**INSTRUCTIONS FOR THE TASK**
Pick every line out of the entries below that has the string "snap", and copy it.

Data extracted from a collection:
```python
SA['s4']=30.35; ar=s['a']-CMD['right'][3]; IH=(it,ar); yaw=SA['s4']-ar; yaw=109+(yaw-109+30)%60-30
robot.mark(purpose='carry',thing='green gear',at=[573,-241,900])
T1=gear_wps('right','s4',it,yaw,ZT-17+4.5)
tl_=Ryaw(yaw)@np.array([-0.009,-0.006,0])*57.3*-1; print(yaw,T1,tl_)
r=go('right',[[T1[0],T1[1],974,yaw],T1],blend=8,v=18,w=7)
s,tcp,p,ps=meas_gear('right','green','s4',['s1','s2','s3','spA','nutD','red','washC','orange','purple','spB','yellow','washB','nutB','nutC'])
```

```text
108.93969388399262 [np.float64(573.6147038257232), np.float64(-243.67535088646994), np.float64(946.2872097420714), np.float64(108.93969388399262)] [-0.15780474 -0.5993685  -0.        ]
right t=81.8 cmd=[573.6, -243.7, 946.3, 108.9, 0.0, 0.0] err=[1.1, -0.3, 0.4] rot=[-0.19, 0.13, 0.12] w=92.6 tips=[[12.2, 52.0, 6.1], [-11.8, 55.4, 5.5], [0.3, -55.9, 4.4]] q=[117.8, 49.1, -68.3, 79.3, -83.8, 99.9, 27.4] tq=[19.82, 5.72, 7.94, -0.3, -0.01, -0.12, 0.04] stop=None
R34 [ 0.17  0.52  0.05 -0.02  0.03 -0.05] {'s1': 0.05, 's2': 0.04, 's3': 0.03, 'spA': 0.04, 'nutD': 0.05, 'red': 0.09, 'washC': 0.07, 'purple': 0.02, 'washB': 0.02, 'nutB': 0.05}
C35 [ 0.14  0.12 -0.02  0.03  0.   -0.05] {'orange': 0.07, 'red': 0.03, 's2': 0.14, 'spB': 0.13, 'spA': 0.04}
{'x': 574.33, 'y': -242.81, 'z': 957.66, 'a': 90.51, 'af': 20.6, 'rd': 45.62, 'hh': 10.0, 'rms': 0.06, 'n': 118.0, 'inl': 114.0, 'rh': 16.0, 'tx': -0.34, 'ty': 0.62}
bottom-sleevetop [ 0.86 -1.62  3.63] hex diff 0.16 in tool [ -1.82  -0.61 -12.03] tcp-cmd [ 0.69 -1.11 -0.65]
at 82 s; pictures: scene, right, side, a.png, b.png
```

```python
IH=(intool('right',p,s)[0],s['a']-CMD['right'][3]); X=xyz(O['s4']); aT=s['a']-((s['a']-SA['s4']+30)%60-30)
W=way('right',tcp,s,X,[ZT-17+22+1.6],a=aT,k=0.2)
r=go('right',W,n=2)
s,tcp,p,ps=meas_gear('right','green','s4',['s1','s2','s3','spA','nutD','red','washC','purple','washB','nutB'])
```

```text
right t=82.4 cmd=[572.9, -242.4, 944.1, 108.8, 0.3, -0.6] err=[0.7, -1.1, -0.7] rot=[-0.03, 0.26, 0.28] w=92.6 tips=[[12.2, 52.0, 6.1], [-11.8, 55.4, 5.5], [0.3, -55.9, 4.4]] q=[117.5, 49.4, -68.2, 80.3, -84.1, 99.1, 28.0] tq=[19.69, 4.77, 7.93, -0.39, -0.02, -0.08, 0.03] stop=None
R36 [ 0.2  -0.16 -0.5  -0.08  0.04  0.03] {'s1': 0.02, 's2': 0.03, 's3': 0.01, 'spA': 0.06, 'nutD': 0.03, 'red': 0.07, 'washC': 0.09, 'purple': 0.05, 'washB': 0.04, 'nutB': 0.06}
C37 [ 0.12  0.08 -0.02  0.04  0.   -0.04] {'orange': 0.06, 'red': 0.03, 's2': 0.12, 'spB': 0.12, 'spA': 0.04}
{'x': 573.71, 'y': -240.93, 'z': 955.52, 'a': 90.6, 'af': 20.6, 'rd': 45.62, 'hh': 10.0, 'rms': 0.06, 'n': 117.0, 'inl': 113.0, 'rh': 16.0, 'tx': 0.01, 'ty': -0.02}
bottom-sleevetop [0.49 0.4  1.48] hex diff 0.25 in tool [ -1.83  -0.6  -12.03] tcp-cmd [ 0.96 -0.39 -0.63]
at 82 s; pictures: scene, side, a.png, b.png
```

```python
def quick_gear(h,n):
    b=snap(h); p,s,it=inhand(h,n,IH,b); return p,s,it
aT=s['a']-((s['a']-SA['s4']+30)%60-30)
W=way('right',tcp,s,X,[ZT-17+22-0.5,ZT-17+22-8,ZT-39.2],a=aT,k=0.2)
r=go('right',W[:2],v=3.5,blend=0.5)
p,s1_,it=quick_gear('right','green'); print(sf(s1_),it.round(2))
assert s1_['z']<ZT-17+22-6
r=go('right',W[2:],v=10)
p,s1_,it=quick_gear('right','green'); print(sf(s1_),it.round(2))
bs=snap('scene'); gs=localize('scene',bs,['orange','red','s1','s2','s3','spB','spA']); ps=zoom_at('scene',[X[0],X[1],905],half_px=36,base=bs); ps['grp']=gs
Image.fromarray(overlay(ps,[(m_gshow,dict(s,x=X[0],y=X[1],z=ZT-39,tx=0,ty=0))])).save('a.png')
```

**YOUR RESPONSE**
    b=snap(h); p,s,it=inhand(h,n,IH,b); return p,s,it
bs=snap('scene'); gs=localize('scene',bs,['orange','red','s1','s2','s3','spB','spA']); ps=zoom_at('scene',[X[0],X[1],905],half_px=36,base=bs); ps['grp']=gs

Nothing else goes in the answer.